In the event that an attacker can gain complete access to your email administration this may be a potential disaster. Most of the authentication for many of your other business accounts requires control of your email account. Further, by having access to your email account cyberattackers can find and reset perhaps dozens of related online accounts by sifting through the data within the compromised email account. All in all, this could be a disaster under most circumstances. Data protection is your responsibility, not the SaaS application provider, nor the cloud infrastructure services provider. When things go wrong you will be liable.

In context, this attack on PCM was strikingly similar to the cyberattack against India-based Wipro. During the Wipro attack their internal credentials were compromised and used to obtain customer data. The attacks have not been proven to be linked, but there are many similarities. These attackers were able to exploit one of the many attack vectors which present top cloud security threats. Other risks include insecure API interfaces, system vulnerabilities, account hijacking, malicious insiders, malware, advanced persistent threats, and much more. 

It has become very apparent that attackers will penetrate your on-premise and cloud networks at some point. It is almost unavoidable. You cannot build a wall and keep attackers out. The only thing you can really control is how well you can minimize their opportunities for breach, make sure your security controls are working as expected (perhaps operationalize MITRE ATT&CK or a similar protocol), detect them closer to the time of the initially breach and reduce their time moving freely within your network (dwell time). Most important, you must restrict their access to data at every turn they make while they are active within your network. Of course, once detected you must shut them down rapidly and then return to normal business operations. 

There is quite a bit of light at the end of an otherwise very dark tunnel. The data protection capabilities of Cloud Access Security Brokers provide the ace in the hole and the insurance policy that you required to protect your cloud-based instances and the supply chain you depend upon. 

CASB can bring important and critical features for threat and data protection, including Zero Trust end-to-end encryption, data masking, multi-cloud support, and much more.

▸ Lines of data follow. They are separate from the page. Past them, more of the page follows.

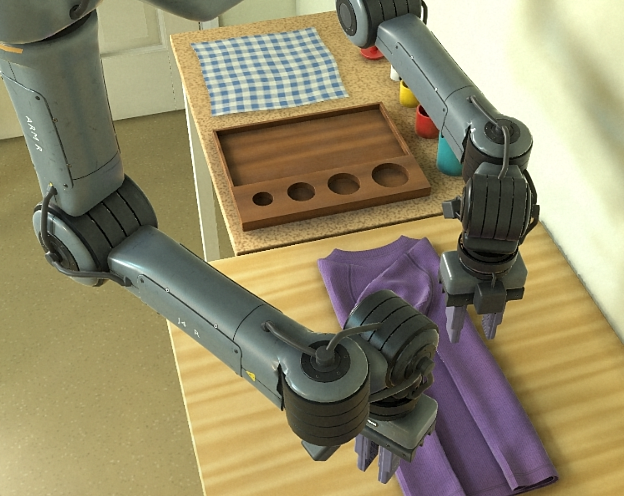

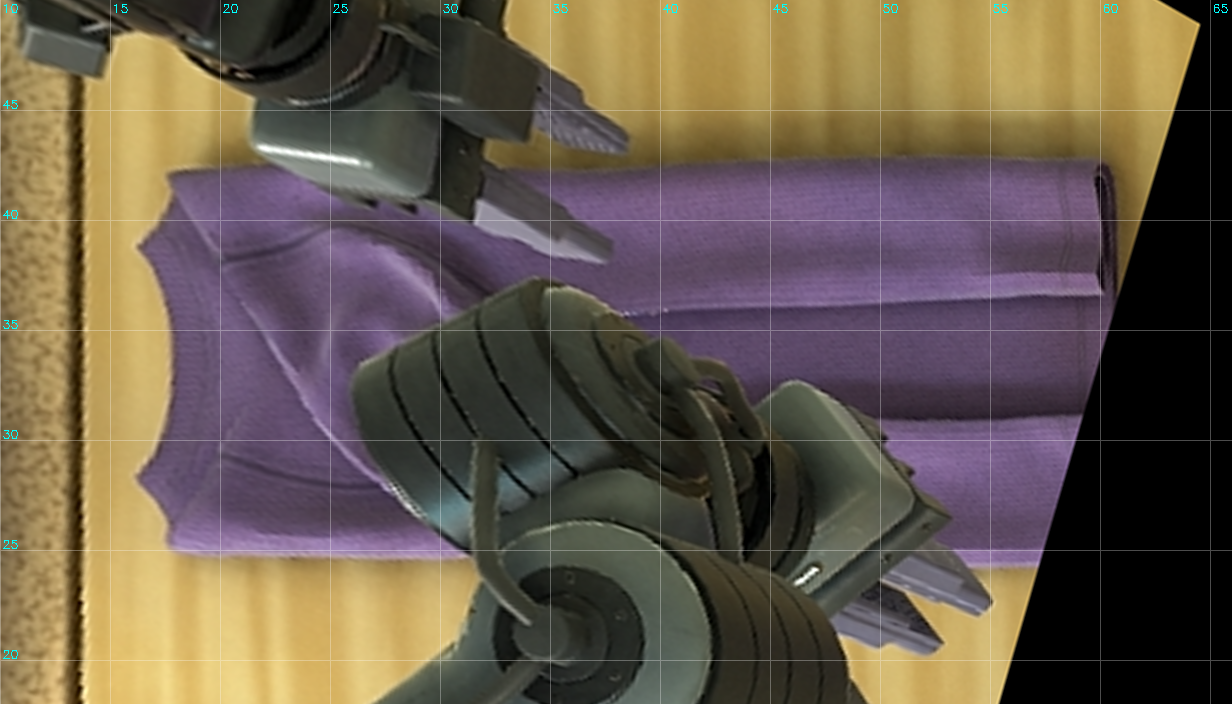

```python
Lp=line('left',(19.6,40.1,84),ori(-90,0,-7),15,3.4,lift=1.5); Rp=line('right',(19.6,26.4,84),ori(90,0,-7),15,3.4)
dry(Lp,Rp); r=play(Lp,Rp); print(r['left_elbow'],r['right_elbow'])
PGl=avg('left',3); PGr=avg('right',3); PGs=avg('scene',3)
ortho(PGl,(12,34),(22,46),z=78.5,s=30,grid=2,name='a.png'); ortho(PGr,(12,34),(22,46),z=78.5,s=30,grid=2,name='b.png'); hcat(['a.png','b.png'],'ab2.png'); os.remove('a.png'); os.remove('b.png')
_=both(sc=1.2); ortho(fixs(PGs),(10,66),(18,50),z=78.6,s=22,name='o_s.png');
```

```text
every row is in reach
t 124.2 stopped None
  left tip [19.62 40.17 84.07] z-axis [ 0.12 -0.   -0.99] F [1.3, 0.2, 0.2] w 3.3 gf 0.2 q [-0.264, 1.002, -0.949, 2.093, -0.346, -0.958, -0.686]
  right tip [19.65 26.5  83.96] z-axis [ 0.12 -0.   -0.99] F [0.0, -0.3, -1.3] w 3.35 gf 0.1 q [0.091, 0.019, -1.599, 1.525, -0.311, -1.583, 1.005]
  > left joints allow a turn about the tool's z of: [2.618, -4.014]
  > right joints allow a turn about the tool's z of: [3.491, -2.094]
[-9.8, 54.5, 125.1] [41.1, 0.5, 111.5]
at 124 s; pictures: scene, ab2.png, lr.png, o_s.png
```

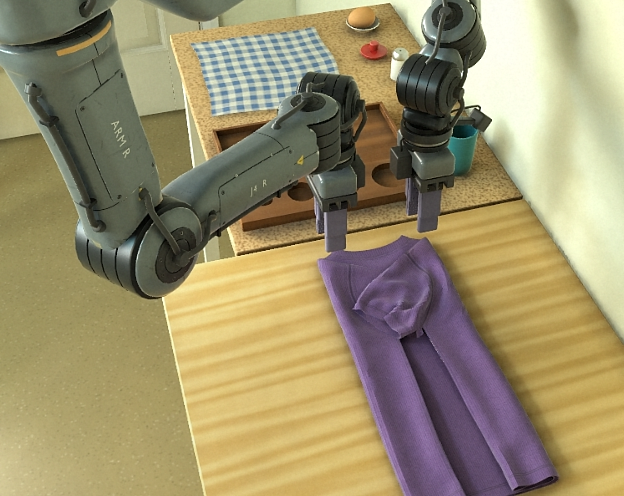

CASB technologies such as data loss prevention (DLP), native device management, secure offline data access, automated PII anonymization, and digital rights management can also provide the protection your data will need to stay secure. In the final analysis, data which is secured by encryption cannot be, by definition, breached, as the attacker has no access to it. Comprehensive encryption which is dynamically and automatically applied is the key to securing your kingdom.

CipherCloud aligns our approach for encryption with the tenets of Zero Trust. Zero Trust end-to-end encryption is the most comprehensive approach to data pseudonymization available today. Zero Trust ensures that your enterprise will have complete and continuous control over sensitive data (e.g. PII, PHI, IP, confidential documents), regardless of whether or not it is structured, unstructured, on-premise, in the cloud, or on an endpoint device.

The CipherCloud CASB encrypts data at the boundary of the enterprise so that data in the cloud is always safe. This is true regardless of how the data is being used or processed within the application. This applies when the data is in transit (through the network); within the cloud application layer, API, middleware, or memory; in use (on the client device); and at rest (in the database). The encrypted data is completely protected 100 percent of the time. 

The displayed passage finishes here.